Early liver transplantation in neonatal-onset and moderate urea cycle disorders may lead to normal neurodevelopment.

机构信息

Department of Pediatrics, Graduate School of Medical Sciences, Kumamoto University, 1-1-1 Honjo, Kumamoto City, Kumamoto Prefecture, 860-8556, Japan.

出版信息

Metab Brain Dis. 2018 Oct;33(5):1517-1523. doi: 10.1007/s11011-018-0259-6. Epub 2018 Jun 11.

Abstract

Urea cycle disorders (UCDs) are inherited metabolic diseases that lead to hyperammonemia. Neurodevelopmental outcomes of patients with UCDs depend on the maximum ammonia concentration (MAC) in the blood during onset. MAC ≥360 μM is a marker of poor neurodevelopmental outcomes. We investigated the neurodevelopmental outcomes and MAC at onset for 177 patients with UCDs in Japan (median age, 8 years and 2 months; range, 10 days-72 years), including 57 patients with male ornithine transcarbamylase (OTCD), 59 patients with female OTCD, 23 patients with carbamoyl-phosphate synthetase 1 deficiency (CPSD), 28 patients with arginosuccinate synthetase deficiency, 9 patients with arginosuccinate lyase deficiency (ALD), and 1 patient with arginase 1 deficiency.
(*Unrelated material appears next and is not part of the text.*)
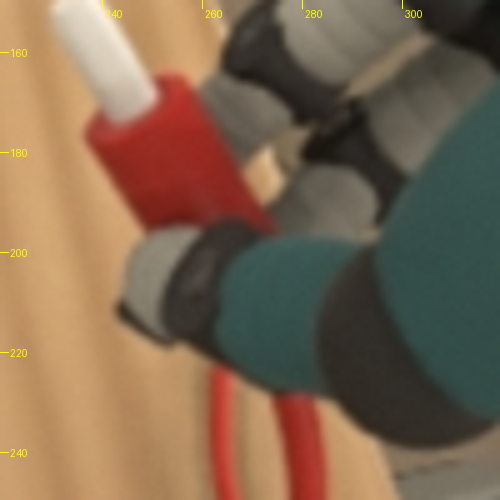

Neurodevelopmental outcomes of patients with CPSD and ALD were poor because most had neonatal onset with blood MAC ≥300 μM at onset. Although OTCD, particularly female late-onset OTCD, has good neurodevelopmental outcomes among those with UCDs, it is not necessarily a mild disease with good long-term outcomes. Patients with severe UCDs and MAC ≥300 μM at onset should undergo liver transplantation (LT). Moreover, this study suggested that if the onset of UCD began during the neonatal period, then even UCD patients with MAC <300 μM at onset should undergo LT to protect the brain.

摘要

尿素循环障碍(UCDs)是导致高氨血症的遗传性代谢疾病。UCD 患者的神经发育结局取决于发病时血液中最大氨浓度(MAC)。MAC≥360μM 是神经发育不良结局的标志。我们研究了日本 177 例 UCD 患者的神经发育结局和发病时的 MAC(中位数年龄为 8 岁 2 个月;范围 10 天-72 岁),包括 57 例男性鸟氨酸转氨甲酰酶(OTCD)患者、59 例女性 OTCD 患者、23 例氨甲酰磷酸合成酶 1 缺乏症(CPSD)患者、28 例精氨酸合成酶缺乏症患者、9 例精氨酸琥珀酸裂解酶缺乏症(ALD)患者和 1 例精氨酸酶 1 缺乏症患者。CPSD 和 ALD 患者的神经发育结局较差,因为大多数患者在发病时具有新生儿发病,MAC≥300μM。尽管 OTCD,尤其是女性迟发性 OTCD,在 UCD 患者中具有良好的神经发育结局,但它并不一定是一种具有良好长期结局的轻度疾病。发病时伴有严重 UCD 和 MAC≥300μM 的患者应进行肝移植(LT)。此外,本研究表明,如果 UCD 的发病始于新生儿期,那么即使发病时 MAC<300μM 的 UCD 患者也应进行 LT 以保护大脑。